When a calculation problem only has the same level operation (only multiplication and division or only addition and subtraction) without brackets, we can "move with signs"
(a+b+c=a+c+b,a+b-c=a-c+b,a-b+c=a+c-b,a-b-c = a-c-b; a×b×c=a×c×b,
a \b \c = a \c \b,a×b \c = a \c×b,a \b×c = a×c \b)
Second, the law of combination.
(A) bracket method
1. When a calculation problem only includes addition and subtraction without brackets, we can directly add brackets after the plus sign, including whether the operation in brackets is addition or addition, subtraction or subtraction. But when parentheses are added after the MINUS sign, the operation in parentheses, which used to be addition, will now become subtraction; It used to be negative, but now it is positive. (that is, when adding parentheses for addition and subtraction, there is a plus sign in front of the parentheses, a constant sign in the parentheses, a minus sign in front of the parentheses, and a sign in the parentheses. )
a+b+c=a+(b+c),a+b-c=a +(b-c),a-b+c=a-(b-c),a-b-c = a-(b+c); 2. When there is only multiplication and division in a calculation problem without brackets, we can put brackets directly after the multiplication sign, and the operation results in brackets are multiplication or multiplication, division or division.

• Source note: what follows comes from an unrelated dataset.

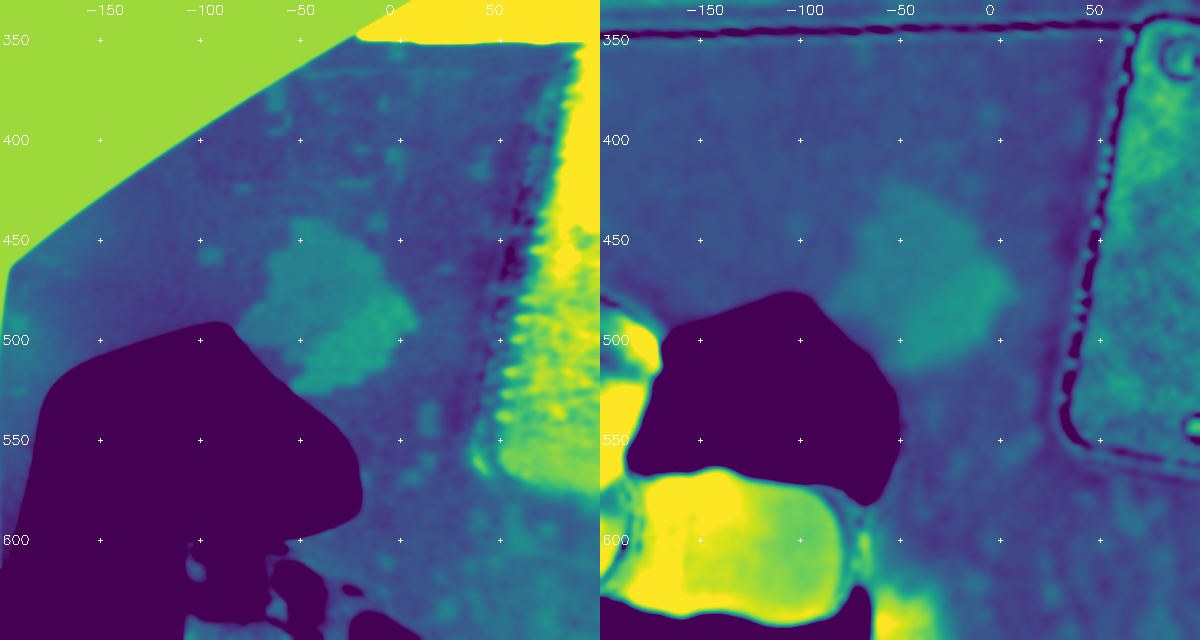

But when parentheses are added after the division symbol, the operation in parentheses was originally multiplication, and now it will become division; It used to be division, but now it's multiplication. (that is, when multiplication and division are bracketed, the multiplication symbol is in front of the bracket, the constant symbol is in the bracket, the division symbol is in front of the bracket, and the symbol is changed in the bracket. )
a×b×c=a×(b×c),a×b÷c=a×(b÷c),a÷b÷c=a÷(b×c),a÷b×c=a÷(b÷c
(2) Method of removing brackets
1. When there are only addition and subtraction and brackets in a calculation problem, we can directly remove the brackets after the plus sign, whether it is adding or adding now, or subtracting or subtracting. But when the brackets after the minus sign are removed, the addition in the original brackets will now be reduced; It used to be negative, but now it is positive. (Note: Deleting brackets is the reverse of adding brackets.)
A+(B+C)= A+B+CA+(B-C)= A+B-CA-(B-C)= A-B+CA-(B+C)= A-B-C2。 When a calculation problem only has multiplication, division and brackets, we can directly remove the brackets after the multiplication sign. But when the brackets after the division sign are removed, the multiplication in the original brackets now becomes division; It used to be division, but now it's multiplication. There are no brackets now, so you can move with symbols. Note: removing brackets is the reverse of adding brackets. )
a×(b×c) = a×b×c,a×(b÷c) = a×b÷c,a÷(b×c) = a÷b÷c,a÷(b÷c) = a÷b×c
Third, the laws of multiplication and distribution.
1. allocation method
2. Extract the common factor, and pay attention to extract the same factor.
3. Pay attention to the structure to make the formula conform to the conditions of multiplication and division.
Fourth, split method.
As the name implies, the splitting method is to split a number into several numbers for the convenience of calculation.
Such as: 2 and 5, 4 and 5, 2 and 2.5, 4 and 2.5, 8 and 1.25, etc. Be careful not to change the size of the number when splitting. 3.2× 12.5×25 1.25×88 3.6×0.25
Fifth, skillfully change division into multiplication.
In other words, turn division into multiplication.
Sixth, the cracking method
Fraction splitting refers to splitting the items in the fraction formula so that the split items can be offset before and after. This splitting calculation is called splitting method. The common splitting method is to split a number into the sum or difference of two or more digital units. When you encounter the calculation problem of split items, you should carefully observe the numerator and denominator of each item, find out the same relationship between the numerator and denominator of each item, and find out the part with * * * *. The problem of splitting term does not need complicated calculation, and it is generally the process of eliminating the middle part. In this case, it is most fundamental to find the similar parts of two adjacent items and let them be eliminated.
Three key features of fractional splitting terms:
(1) molecules are all the same, the simplest form is all 1, and the complex form can be all x(x is any natural number), but as long as x is extracted, it can be transformed into an operation that all molecules are 1.
(2) The denominator is the product of several natural numbers, and the factors on two adjacent denominators are "end to end". (3) The difference between several factors on the denominator is a constant value.
In short, simple calculation is nothing more than the associative law, commutative law, distributive law, split and pieced together.